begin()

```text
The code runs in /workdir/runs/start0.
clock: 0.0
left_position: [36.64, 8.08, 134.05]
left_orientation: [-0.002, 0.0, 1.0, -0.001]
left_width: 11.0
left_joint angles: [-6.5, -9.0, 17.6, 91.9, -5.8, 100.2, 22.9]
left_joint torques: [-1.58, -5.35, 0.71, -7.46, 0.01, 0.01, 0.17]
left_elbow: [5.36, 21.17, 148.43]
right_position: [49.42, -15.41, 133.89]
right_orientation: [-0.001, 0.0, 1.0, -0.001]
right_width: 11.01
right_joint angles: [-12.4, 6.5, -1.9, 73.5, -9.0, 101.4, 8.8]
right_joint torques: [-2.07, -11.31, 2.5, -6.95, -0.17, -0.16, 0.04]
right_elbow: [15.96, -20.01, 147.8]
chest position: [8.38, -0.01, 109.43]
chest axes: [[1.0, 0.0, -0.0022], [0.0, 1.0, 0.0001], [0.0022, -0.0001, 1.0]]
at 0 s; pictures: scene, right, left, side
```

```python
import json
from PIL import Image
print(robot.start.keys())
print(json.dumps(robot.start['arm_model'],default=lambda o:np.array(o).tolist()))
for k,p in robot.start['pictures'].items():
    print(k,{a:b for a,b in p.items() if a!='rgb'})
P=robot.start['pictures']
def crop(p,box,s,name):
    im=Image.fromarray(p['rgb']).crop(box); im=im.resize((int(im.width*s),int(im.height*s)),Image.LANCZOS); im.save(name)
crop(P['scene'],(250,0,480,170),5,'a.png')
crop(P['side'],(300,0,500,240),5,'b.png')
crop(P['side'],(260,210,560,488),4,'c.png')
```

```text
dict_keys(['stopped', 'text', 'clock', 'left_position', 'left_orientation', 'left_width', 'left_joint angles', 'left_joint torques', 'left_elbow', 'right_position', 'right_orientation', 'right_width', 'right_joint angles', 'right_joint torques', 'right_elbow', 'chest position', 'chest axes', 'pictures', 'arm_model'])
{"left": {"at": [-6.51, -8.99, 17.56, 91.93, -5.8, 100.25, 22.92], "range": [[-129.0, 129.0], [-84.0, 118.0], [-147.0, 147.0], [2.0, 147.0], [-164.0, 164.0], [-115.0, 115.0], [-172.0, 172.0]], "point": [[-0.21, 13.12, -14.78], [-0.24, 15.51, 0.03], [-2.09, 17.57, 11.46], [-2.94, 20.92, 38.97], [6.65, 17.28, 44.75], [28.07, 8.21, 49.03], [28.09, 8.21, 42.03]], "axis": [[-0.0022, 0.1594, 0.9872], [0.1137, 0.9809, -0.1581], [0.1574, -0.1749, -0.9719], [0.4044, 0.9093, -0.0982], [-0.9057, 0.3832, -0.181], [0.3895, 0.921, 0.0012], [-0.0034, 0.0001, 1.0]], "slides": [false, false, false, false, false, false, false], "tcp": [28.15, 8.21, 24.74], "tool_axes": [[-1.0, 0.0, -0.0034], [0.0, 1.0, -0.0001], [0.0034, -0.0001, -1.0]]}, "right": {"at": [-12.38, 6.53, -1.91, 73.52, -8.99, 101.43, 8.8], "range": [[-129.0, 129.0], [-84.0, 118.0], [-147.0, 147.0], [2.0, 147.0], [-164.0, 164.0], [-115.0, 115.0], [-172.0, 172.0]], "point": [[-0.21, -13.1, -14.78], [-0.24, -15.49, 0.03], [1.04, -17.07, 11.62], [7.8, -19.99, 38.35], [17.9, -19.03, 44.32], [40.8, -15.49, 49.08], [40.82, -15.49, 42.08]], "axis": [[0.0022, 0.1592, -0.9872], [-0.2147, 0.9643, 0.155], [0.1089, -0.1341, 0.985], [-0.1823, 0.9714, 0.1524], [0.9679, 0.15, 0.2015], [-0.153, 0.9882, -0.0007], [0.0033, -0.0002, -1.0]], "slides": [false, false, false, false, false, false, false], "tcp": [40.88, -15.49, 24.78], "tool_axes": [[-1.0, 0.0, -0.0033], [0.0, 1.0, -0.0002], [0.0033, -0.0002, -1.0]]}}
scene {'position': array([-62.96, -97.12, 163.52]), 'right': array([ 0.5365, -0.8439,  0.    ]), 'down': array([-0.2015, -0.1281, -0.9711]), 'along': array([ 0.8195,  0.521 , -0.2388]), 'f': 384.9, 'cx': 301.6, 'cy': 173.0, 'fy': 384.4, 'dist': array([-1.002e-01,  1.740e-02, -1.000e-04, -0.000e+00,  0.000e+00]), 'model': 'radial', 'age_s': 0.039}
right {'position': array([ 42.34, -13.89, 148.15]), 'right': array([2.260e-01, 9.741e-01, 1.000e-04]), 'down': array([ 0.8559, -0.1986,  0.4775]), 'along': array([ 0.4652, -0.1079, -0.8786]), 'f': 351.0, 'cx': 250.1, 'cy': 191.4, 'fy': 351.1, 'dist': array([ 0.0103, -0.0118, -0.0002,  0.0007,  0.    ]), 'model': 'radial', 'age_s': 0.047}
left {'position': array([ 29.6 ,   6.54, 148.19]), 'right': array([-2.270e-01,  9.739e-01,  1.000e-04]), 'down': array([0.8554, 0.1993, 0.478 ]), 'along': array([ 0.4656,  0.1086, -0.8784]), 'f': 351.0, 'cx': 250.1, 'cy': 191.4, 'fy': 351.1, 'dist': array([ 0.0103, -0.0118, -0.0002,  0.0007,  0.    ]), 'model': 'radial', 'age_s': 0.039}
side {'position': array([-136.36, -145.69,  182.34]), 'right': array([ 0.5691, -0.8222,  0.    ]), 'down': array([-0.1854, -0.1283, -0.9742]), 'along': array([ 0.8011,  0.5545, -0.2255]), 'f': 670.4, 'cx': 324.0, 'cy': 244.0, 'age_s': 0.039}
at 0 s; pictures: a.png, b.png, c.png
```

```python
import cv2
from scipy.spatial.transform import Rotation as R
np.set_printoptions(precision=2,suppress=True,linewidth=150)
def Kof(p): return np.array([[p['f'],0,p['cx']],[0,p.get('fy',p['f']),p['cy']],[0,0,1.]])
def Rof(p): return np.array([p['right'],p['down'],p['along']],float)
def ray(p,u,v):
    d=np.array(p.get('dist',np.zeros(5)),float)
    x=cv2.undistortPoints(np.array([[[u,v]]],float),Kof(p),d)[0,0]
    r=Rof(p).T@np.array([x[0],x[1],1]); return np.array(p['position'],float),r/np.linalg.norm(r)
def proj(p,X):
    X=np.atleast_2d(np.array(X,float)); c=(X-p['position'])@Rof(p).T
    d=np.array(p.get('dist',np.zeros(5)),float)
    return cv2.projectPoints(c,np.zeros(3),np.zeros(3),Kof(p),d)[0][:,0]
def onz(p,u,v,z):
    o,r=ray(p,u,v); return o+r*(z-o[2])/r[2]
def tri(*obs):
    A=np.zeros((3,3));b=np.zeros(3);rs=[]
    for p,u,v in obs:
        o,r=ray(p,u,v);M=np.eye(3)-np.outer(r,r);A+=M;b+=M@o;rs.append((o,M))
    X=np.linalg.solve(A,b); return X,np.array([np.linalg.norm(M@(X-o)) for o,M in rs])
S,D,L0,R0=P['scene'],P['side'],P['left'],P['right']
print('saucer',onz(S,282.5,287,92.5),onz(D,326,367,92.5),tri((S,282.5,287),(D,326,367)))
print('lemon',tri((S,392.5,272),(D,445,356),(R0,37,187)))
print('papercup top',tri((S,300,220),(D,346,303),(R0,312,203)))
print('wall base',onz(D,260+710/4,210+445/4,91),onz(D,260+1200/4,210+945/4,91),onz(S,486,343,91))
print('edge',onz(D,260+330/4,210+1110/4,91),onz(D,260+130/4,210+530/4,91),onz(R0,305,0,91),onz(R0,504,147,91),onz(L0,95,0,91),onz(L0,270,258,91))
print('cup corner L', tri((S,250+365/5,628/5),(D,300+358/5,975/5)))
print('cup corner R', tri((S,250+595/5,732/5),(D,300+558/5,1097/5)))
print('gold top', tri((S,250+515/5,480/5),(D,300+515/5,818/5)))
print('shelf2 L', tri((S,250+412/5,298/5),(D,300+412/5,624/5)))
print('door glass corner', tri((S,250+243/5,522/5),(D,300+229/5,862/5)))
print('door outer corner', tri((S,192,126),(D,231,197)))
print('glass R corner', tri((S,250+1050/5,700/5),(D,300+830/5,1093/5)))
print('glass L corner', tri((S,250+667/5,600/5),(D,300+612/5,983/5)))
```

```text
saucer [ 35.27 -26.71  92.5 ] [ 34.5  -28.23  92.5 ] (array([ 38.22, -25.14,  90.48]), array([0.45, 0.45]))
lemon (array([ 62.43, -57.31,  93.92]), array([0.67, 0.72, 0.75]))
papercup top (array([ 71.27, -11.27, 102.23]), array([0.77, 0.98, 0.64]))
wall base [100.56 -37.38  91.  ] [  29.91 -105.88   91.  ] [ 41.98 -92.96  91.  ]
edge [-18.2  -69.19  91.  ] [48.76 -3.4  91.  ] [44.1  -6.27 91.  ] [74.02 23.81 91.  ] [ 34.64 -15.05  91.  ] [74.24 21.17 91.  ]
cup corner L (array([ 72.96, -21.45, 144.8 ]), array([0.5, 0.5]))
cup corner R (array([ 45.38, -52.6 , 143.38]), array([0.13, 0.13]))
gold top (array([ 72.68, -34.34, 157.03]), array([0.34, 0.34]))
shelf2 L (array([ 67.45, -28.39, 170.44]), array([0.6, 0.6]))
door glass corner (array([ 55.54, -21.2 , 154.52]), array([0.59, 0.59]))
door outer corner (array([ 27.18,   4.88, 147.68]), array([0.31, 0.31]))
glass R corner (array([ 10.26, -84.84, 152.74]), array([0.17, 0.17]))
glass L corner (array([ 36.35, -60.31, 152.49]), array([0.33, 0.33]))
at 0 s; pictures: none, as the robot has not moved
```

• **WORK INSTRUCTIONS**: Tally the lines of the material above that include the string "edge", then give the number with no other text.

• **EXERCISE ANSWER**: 2